Viele sind froh, wenn sie auf Weihnachtsmänner wie diese verzichten können. Im Internet kann man diesen oder ähnlichen Begegnungen entgehen.
(Foto: picture-alliance/ dpa)
Montag, 09. November 2009
Weihnachtsgeschenke per Mausklick: Regeln beim Online-Kauf
Überfüllte Fußgängerzonen, lange Schlangen an der Kasse und Weihnachtslieder in der Endlosschleife: Viele Menschen sparen sich diesen vorweihnachtlichen Einkaufsstress und ordern Geschenke im Internet.Um beim Einkauf per Mausklick keine bösen Überraschungen zu erleben, sollten Online-Shopper ein paar Grundregeln beachten.
Tranzparenz: Seriöse Anbieter geben sich klar zu erkennen. Sie haben ein leicht zu findendes Impressum mit kompletter Anschrift und dem Namen des Geschäftsführers oder Inhabers. Auch eine preiswerte Service-Telefonnummer und klare Geschäftsbedingungen sprechen für den Verkäufer. Zudem sollten Versandarten, Transportkosten und Lieferzeiten genannt werden.
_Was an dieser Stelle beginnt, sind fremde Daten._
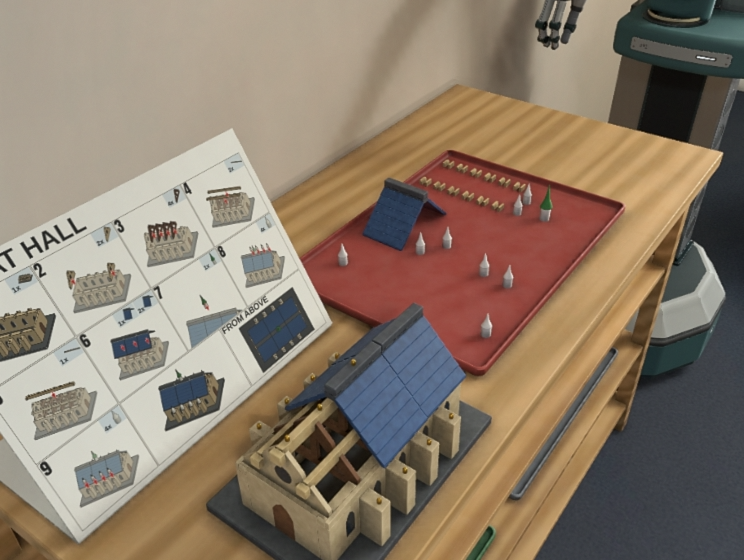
Siegel: Viele Shops werden von unabhängigen Experten geprüft und mit Zertifikaten oder Siegeln ausgezeichnet. Dazu gehören das System "Geprüfter Online-Shop EHI", "S@fer-Shopping" vom TÜV Süd und "Trusted Shops". Viele Siegel sind wenig vertrauenswürdig und die Halbwertzeit ist eher kurz.
Erfahrungsaustausch: Auf vielen Einkaufs-, Preisvergleichs- und Auktionsseiten können Kunden die Verkäufer bewerten. Die Meinungen bieten keine absolute Sicherheit, helfen aber bei der Orientierung.
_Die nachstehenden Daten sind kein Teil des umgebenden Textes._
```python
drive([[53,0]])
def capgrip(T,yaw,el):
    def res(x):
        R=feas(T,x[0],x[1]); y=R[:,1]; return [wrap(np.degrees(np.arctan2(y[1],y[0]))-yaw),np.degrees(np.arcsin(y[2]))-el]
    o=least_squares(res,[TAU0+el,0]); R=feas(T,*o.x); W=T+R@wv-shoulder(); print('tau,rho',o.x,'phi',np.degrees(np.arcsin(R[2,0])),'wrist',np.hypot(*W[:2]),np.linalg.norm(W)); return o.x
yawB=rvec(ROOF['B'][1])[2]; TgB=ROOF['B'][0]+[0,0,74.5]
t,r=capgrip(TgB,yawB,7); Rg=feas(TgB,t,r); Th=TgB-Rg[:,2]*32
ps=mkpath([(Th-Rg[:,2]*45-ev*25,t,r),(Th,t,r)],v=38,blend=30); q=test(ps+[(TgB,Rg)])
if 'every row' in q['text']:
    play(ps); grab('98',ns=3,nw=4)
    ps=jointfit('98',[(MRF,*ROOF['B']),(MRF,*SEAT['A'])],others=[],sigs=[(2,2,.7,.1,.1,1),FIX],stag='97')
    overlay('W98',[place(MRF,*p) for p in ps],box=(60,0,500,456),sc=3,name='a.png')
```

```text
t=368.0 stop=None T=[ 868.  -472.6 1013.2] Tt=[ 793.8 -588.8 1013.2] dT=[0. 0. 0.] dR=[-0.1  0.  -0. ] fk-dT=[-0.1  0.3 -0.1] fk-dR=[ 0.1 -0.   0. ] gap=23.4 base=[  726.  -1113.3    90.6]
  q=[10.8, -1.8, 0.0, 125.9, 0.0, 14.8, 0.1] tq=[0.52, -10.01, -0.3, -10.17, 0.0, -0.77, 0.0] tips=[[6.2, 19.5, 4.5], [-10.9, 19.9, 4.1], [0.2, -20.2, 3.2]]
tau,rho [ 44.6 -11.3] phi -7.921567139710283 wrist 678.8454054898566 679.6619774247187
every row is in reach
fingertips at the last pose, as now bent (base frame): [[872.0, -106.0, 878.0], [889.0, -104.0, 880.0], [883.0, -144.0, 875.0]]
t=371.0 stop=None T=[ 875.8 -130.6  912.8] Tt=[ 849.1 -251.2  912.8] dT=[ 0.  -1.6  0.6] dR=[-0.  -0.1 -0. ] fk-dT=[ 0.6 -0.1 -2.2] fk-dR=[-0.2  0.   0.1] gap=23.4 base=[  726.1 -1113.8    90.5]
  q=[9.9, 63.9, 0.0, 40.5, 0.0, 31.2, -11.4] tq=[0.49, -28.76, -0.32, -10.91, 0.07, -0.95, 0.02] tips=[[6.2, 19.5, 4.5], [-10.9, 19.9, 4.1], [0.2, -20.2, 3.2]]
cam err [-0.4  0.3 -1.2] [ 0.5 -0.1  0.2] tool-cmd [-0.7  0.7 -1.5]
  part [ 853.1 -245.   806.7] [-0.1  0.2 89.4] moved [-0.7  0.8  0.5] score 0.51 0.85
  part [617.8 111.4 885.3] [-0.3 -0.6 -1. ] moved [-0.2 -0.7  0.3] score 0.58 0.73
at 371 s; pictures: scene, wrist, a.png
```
Preisvergleich: Einkäufe im Internet sind nicht grundsätzlich günstiger. Käufer sollten daher Preise vergleichen, ehe sie ihr Geschenk im Netz ordern. Vor allem auf versteckte Kosten etwa für den Versand gilt es zu achten.
Sicher bezahlen: Bank- und Kreditkartendaten müssen über eine sichere Internetverbindung übertragen werden. Die ist erkennbar an den Buchstaben https in der Adresszeile und dem Schloss-Symbol, das der Browser anzeigt. Am sichersten ist die Zahlung auf Rechnung oder per Nachnahme. Viele Anbieter verlangen jedoch Vorauskasse. Sicherheit bietet hier ein sogenannter Treuhandservice, der erst überweist, wenn der Händler auch geliefert hat.
Dokumentation: Online-Weihnachts-Shopper sollten ihren Einkauf gut dokumentieren und die einzelnen Bestellschritte inklusive der Geschäftsbedingungen ausdrucken oder speichern. Auch E-Mails mit Orderbestätigungen oder Versandstatus sollten aufbewahrt werden.
Widerrufsrecht: Der Käufer kann das Produkt binnen zwei Wochen ohne Angabe von Gründen zurückschicken. Die Frist beginnt frühestens mit dem Erhalt der Ware und einer schriftlichen Widerrufsbelehrung. Informiert der Verkäufer den Kunden nicht, dass dieser den Vertrag widerrufen kann, gibt es keine Frist. Für bestimmte Waren wie Reisen, Konzertkarten, individuell angefertigte oder verderbliche Produkte sowie kopierbare Datenträger wie CDs, DVDs und Software ohne Originalverpackung ist die Rückgabe allerdings ausgeschlossen.